Tuesday 8 November 2016

How To CALCULATE PROPERTY TAX?



When it comes to calculation of income tax in India property is considered to be a source of income in India and that the reason why the tax is levied on the property. Local municipality authority levies ta on property for purpose of maintenance of basic civil services in the locality. In India property tax is payable on the real estates which consist of building flats , or any superstructure constructed above or below the said land is liable for taxation. In India unlike other countries vacant plots are not subjected to taxation in India.
Tax is calculated on the annual value for the said property when it comes to self-acquired property, i.e. the person who owns it is using the same for the residential purpose the valuation ofthe said property comes to be zero. Under income tax two types of deductions are allowed under section2 4 of the income tax act 1961 that are:-
  1. Statutory deduction: – Under Income tax Act a person who is subjected to pay the house tax is allowed to deduct 30 of the Net Annual Value. These 30 % deductions are allowed as it is believed that 30% of the amount will be spend over the year on the account of repairs and related expenditure.
  2. Interest on borrowed capital: – Under Income Tax Act a person can claim the deduction of the interest which is liable to be paid to the creditor. There is an upper ceiling of Rs. 1, 50,000/-. i.e. The borrower can claim deduction of the actual interest if the said amount is less than the upper ceiling.

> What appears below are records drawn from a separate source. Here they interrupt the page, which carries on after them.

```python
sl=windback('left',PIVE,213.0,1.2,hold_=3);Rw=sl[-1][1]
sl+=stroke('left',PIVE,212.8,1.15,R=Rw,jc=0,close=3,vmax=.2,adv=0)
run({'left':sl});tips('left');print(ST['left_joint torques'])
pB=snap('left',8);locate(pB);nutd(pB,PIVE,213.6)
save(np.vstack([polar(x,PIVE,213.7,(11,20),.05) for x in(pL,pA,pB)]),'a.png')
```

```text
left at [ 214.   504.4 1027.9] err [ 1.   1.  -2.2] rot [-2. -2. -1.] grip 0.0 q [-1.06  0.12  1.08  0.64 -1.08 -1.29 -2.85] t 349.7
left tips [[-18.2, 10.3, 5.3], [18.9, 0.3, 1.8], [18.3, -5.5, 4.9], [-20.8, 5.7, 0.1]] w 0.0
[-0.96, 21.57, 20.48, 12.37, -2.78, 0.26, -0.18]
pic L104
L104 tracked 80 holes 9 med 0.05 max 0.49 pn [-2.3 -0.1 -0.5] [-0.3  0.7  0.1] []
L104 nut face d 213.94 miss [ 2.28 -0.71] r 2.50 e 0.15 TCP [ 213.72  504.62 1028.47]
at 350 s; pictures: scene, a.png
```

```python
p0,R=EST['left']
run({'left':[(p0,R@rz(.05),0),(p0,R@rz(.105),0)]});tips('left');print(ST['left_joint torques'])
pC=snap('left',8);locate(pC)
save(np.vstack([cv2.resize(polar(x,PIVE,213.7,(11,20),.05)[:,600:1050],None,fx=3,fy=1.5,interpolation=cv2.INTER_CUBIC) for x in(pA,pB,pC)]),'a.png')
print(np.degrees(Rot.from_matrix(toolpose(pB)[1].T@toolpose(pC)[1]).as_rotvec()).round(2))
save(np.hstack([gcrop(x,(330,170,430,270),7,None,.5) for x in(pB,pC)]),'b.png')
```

Income of House PropertyAmounts (in Rs.)
Total annual rental income value20,000 x 12 = 2,40,000
Less: Municipal Taxes20,000
Net Annual Value (NAV)2,20,000
Deductions under Section 24
Standard deduction (30% of NAV)2,20,000 – 66,000 = 1,54,000
Interest on borrowed capital (if applicable)50,000
Income from House Property104,000
There is no separate head under which property tax is charged by the government rather It’s just a name property tax include tax paid to the local municipality as discussed above and is subjected to taxation under Income Tax Act 1961 while calculating income from the property that is owed by the individual as it is believed that the property is an income generating instrument. Though there are exception and loopholes that can be used to evade the property tax under income tax act 1961 that is by way of owning a property jointly, owning second property in the name of a relative by these ways a person can claim deduction individually. When it comes to calculation of property tax there are number of factors that influence the same such as type of property, area, locality, amenities provided, year of construction and space. Though different agencies have different parameters to calculate the property tax but when it comes to Mumbai municipal corporation the formula that is used by the agency is as follows:-
Property tax = base value × built-up area × Age factor × type of building × category of use × floor factor.
Penalty and interest
Generally when a person makes a default on payment of these taxes interest is charged which generally varies with a upper ceiling of 20% and sometime penalty or punishment is also imposed, but recently various state government have initiated various schemes under which a person whose dues with regard to the payment of the property tax are present than he/she can claim rebates. Similar case was seen, when Delhi government imitated to provide 15% rebate on previous years payment.